Returns the list of callbacks.

Returns:

Type Description
List[SRCallbacks]

A list of SRCallbacks instances in this dispatcher.

Source code in SRToolkit/evaluation/callbacks.py
def get_callbacks(self) -> List[SRCallbacks]:
    """
    Returns the list of callbacks.

    Returns:
        A list of [SRCallbacks][SRToolkit.evaluation.callbacks.SRCallbacks] instances in this dispatcher.
    """
    return self._callbacks

add

add(callback: SRCallbacks) -> None

Add a callback to the dispatcher.

Parameters:

Name Type Description Default
callback SRCallbacks

The SRCallbacks instance to add.

required
Source code in SRToolkit/evaluation/callbacks.py
def add(self, callback: SRCallbacks) -> None:
    """
    Add a callback to the dispatcher.

    Args:
        callback: The [SRCallbacks][SRToolkit.evaluation.callbacks.SRCallbacks] instance to add.
    """
    self._callbacks.append(callback)

remove

remove(callback: SRCallbacks) -> None

Remove a callback from the dispatcher.

Parameters:

Name Type Description Default
callback SRCallbacks

The SRCallbacks instance to remove.

required

Raises:

Type Description
ValueError

If callback is not currently registered.

Source code in SRToolkit/evaluation/callbacks.py
def remove(self, callback: SRCallbacks) -> None:
    """
    Remove a callback from the dispatcher.

    Args:
        callback: The [SRCallbacks][SRToolkit.evaluation.callbacks.SRCallbacks] instance to remove.

    Raises:
        ValueError: If ``callback`` is not currently registered.
    """
    self._callbacks.remove(callback)

on_expr_evaluated

on_expr_evaluated(event: ExprEvaluated) -> bool

Dispatch to all callbacks and aggregate the stop signal.

Parameters:

Name Type Description Default
event ExprEvaluated

Data about the evaluated expression.

required

Returns:

Type Description
bool

False if any callback returned False (requesting early stop), True otherwise.
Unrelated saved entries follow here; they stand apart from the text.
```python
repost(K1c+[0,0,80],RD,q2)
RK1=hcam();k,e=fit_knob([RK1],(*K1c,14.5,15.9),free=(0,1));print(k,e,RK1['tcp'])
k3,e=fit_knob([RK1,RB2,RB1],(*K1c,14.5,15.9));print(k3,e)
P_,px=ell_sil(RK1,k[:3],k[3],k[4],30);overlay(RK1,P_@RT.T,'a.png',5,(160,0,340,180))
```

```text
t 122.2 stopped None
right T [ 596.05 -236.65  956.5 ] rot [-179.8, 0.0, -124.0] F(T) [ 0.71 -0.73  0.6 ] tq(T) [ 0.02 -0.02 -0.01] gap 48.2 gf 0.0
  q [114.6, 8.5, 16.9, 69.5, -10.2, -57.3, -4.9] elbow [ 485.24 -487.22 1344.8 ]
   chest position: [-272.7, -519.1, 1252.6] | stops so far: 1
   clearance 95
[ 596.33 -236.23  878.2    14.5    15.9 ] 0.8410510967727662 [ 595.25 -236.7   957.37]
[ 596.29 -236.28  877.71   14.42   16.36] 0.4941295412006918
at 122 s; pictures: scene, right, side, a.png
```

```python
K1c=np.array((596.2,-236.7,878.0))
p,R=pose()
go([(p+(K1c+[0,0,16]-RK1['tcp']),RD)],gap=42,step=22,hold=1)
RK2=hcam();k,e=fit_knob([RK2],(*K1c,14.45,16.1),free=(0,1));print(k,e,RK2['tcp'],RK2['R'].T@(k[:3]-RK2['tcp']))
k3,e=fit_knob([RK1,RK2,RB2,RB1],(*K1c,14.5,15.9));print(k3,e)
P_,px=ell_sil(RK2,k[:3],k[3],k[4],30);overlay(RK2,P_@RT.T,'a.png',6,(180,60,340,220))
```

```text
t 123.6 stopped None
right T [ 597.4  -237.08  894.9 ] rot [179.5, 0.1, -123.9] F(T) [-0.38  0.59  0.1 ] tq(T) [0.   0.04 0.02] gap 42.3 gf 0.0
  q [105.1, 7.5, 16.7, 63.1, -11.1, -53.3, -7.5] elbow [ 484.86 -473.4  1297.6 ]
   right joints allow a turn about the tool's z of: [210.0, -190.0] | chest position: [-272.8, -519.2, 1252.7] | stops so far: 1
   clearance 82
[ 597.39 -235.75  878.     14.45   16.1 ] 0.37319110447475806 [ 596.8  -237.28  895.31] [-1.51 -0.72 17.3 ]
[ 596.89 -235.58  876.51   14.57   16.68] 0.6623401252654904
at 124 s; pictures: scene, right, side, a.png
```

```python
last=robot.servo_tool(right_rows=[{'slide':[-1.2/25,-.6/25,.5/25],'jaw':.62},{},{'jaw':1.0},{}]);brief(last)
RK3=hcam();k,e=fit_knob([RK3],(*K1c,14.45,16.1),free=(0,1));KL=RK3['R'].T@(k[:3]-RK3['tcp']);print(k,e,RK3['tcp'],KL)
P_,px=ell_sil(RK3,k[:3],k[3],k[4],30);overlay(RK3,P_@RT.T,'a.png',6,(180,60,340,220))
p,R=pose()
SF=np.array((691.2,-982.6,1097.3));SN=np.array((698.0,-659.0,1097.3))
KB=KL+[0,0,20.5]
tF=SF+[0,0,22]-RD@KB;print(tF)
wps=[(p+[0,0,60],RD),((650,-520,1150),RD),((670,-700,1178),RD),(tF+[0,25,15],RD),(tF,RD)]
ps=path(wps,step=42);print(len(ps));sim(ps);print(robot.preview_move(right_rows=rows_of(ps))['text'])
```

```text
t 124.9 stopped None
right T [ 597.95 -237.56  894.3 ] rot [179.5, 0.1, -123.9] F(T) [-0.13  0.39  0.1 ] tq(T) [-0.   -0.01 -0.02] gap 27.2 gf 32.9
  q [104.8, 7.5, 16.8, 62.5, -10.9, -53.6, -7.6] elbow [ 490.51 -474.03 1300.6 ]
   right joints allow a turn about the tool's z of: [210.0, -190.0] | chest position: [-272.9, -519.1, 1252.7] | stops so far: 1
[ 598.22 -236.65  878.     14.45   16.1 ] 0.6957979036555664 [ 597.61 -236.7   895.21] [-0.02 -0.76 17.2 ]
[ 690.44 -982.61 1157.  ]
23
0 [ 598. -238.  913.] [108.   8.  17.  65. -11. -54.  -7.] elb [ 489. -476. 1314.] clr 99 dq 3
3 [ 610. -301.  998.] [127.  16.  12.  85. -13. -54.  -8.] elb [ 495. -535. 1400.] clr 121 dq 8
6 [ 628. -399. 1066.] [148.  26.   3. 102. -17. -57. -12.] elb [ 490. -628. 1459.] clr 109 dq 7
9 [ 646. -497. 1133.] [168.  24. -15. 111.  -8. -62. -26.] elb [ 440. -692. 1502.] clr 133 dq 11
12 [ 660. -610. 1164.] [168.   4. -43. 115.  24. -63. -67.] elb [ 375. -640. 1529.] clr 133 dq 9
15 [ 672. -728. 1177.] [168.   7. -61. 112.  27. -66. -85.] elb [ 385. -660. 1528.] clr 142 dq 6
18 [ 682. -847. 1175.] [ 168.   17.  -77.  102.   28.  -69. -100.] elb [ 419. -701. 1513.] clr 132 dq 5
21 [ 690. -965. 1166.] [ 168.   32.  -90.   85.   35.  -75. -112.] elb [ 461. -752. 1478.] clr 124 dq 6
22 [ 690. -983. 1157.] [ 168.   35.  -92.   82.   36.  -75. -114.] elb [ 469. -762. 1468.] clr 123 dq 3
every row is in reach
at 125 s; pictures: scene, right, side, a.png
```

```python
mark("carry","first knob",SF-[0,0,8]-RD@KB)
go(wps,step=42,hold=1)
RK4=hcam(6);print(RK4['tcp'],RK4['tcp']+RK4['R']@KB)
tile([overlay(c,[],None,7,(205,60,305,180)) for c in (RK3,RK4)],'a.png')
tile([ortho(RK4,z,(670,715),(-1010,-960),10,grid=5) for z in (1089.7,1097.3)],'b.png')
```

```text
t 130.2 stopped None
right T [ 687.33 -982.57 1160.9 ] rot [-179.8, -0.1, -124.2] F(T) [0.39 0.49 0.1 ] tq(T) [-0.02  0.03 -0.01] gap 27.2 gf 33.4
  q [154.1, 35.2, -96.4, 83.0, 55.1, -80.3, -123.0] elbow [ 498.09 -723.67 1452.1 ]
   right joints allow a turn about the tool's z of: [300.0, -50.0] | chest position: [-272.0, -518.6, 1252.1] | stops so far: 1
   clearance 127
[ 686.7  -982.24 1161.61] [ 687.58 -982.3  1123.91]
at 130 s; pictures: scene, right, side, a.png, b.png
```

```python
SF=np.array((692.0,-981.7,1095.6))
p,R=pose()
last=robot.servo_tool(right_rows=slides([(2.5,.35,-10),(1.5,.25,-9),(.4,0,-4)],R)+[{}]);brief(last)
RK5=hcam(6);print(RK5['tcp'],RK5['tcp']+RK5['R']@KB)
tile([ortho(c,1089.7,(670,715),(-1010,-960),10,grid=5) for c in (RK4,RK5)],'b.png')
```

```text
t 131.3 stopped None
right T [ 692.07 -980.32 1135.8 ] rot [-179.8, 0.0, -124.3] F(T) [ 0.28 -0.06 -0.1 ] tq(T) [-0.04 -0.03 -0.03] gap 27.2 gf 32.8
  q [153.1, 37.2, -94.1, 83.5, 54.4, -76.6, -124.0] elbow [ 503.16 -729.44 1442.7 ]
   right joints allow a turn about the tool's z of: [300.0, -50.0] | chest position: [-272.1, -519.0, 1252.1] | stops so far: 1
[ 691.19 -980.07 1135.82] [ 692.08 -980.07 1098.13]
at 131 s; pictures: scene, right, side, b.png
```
Source code in SRToolkit/evaluation/callbacks.py
def on_expr_evaluated(self, event: ExprEvaluated) -> bool:
    """
    Dispatch to all callbacks and aggregate the stop signal.

    Args:
        event: Data about the evaluated expression.

    Returns:
        ``False`` if any callback returned ``False`` (requesting early stop), ``True`` otherwise.
    """
    should_continue = True
    for cb in self._callbacks:
        cont = cb.on_expr_evaluated(event)
        if isinstance(cont, bool) and not cont:
            should_continue = False
    return should_continue

on_best_expression

on_best_expression(event: BestExpressionFound) -> bool

Dispatch to all callbacks and aggregate the stop signal.

Parameters:

Name Type Description Default
event BestExpressionFound

Data about the new best expression.

required

Returns:

Type Description
bool

False if any callback returned False (requesting early stop), True otherwise.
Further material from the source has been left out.